La riforma della Chiesa e liturgia

Tale rinnovamento a trecentosessanta gradi poteva inverarsi, non attraverso progetti pastorali o catechetici, né tanto meno attraverso speculazioni filosofiche o teologiche, ma a partire dal luogo della liturgia, tanto da poter affermare che «senza riforma liturgica non c’è riforma della Chiesa». Quest’ultima, diversamente da chi la considera semplicemente un “ammodernamento” ecclesiale, ha sempre a che vedere con la questione della fedeltà a Cristo. Una fedeltà, descritta dal Papa, in termini sponsali, per cui «la Chiesa Sposa sarà sempre più bella quanto più amerà Cristo Sposo, fino ad appartenergli totalmente, fino alla piena conformazione a Lui».

Per quale motivo è necessario partire proprio dalla liturgia per avviare un’autentica riforma della Chiesa? In quanto essa «è il luogo per eccellenza in cui incontrare Cristo vivo. Lo Spirito Santo, che è la preziosa dote che lo Sposo stesso, con la sua croce, ha provveduto per la Sposa, rende possibile quella actuosa participatio che continuamente anima e rinnova la vita battesimale».
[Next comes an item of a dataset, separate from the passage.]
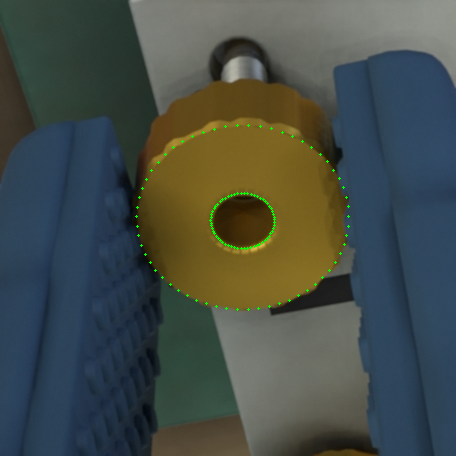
Ribadire la priorità dell’azione di Dio sull’idea di una ministerialità diffusa, in cui si cerca di allargare le modalità di servizio all’interno della Chiesa in riferimento ai diversi carismi, significa al tempo stesso recuperare il vero senso di “riforma” della Chiesa, che consiste non tanto nel mettere in pratica programmi di natura pastorale al fine di raggiungere un particolare obiettivo, ma nell’assumere quell’atteggiamento consapevole del fatto che il vero protagonista della storia è e rimane Dio, il quale a sua volta rende protagonista ogni credente affinché possa vivere la propria vocazione. È lo Spirito Santo, in altre parole, a inverare quell’actuosa participatio tanto auspicata dalla Sacrosanctum Concilium, e non un allargamento della ministerialità.

Insieme al riconoscere la preminenza dell’azione divina nella storia della Chiesa, è importante anche avviare una vera e propria formazione liturgica, a partire dalla liturgia, e cioè da quel luogo in cui il Padre, per mezzo del Figlio e nello Spirito Santo continua a comunicarsi alla comunità, rivelando simultaneamente Se stesso e il destino di ogni uomo e donna, vale a dire ciò per cui ciascuno è stato creato. Una formazione, dunque, non per sollecitare i pochi addetti ai lavori a chissà che tipo di approfondimento sistematico, ma per sensibilizzare l’intero popolo di Dio, rendendolo sempre più consapevole di quella realtà che è capace di accadere (attraverso l’evento liturgico) anche a prescindere dalla preparazione teologica e culturale di ogni credente. «Ciò naturalmente – spiega ancora Francesco – non esclude che vi sia una priorità nella formazione di coloro che, in forza del sacramento dell’Ordine, sono chiamati ad essere mistagoghi, cioè a prendere per mano e accompagnare i fedeli nella conoscenza dei santi misteri». A tal fine il Papa incoraggia una sinergia sempre più profonda e radicata tra i diversi Dicasteri, in modo tale che «se “la liturgia è il culmine verso cui tende l’azione della Chiesa e, al tempo stesso, la fonte da cui promana tutta la sua energia” (SC 10), occorre fare in modo che anche la formazione dei ministri ordinati abbia sempre più un’impronta liturgico-sapienziale, sia nel curriculum degli studi teologici sia nell’esperienza di vita dei seminari».

In questo discorso Papa Francesco offre un ulteriore stimolo all’ecclesiologia per comprendere l’autentico significato di “riforma della Chiesa”, rintracciando quel luogo in cui è possibile far scaturire una vera renovatio, personale e comunitaria: la liturgia.